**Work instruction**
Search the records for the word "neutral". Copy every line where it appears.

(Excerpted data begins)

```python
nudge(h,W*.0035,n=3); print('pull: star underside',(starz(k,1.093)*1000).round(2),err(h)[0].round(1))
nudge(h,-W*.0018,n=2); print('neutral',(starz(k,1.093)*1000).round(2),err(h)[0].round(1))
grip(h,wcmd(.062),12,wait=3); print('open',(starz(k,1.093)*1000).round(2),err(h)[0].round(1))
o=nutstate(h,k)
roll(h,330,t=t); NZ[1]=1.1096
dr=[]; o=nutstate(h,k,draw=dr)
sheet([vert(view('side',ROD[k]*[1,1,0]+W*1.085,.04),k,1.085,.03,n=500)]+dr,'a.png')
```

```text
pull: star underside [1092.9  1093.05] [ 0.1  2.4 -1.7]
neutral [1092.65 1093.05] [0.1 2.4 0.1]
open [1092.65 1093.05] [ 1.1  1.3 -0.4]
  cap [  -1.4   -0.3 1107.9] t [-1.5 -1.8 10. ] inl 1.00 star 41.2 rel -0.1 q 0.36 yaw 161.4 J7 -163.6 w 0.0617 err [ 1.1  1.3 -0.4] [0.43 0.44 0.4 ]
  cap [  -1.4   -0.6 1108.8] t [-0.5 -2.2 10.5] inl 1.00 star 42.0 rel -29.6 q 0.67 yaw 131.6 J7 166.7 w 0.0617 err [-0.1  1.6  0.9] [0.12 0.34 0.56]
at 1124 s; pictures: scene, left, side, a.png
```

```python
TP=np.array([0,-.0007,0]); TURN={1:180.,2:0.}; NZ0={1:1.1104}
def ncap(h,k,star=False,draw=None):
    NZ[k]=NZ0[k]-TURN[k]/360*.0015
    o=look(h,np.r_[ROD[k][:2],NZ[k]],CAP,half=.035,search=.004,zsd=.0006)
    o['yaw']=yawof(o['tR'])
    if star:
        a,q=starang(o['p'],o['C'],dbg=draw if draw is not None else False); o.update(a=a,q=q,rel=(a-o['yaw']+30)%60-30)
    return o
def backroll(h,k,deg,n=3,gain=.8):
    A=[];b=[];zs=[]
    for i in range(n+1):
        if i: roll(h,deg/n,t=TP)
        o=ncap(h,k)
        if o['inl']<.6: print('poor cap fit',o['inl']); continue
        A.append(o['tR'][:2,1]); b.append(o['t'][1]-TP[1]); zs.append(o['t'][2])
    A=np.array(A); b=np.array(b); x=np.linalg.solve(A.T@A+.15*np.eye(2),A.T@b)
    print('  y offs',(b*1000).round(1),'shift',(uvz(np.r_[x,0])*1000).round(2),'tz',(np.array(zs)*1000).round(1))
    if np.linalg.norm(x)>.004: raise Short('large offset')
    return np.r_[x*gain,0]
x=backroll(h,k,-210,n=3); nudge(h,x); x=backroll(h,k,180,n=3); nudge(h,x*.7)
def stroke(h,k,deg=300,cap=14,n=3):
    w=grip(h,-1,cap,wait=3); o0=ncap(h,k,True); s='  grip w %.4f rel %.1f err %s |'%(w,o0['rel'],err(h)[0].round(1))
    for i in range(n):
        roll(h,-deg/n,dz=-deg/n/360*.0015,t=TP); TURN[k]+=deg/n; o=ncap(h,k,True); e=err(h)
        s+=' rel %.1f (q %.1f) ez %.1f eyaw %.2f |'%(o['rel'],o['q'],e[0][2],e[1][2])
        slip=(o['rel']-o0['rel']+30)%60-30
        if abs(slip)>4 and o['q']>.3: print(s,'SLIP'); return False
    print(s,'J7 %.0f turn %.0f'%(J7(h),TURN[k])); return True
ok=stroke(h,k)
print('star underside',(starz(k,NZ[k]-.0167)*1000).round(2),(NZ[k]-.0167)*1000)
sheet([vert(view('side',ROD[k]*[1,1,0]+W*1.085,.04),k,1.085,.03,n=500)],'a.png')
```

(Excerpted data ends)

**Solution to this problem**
nudge(h,-W*.0018,n=2); print('neutral',(starz(k,1.093)*1000).round(2),err(h)[0].round(1))
neutral [1092.65 1093.05] [0.1 2.4 0.1]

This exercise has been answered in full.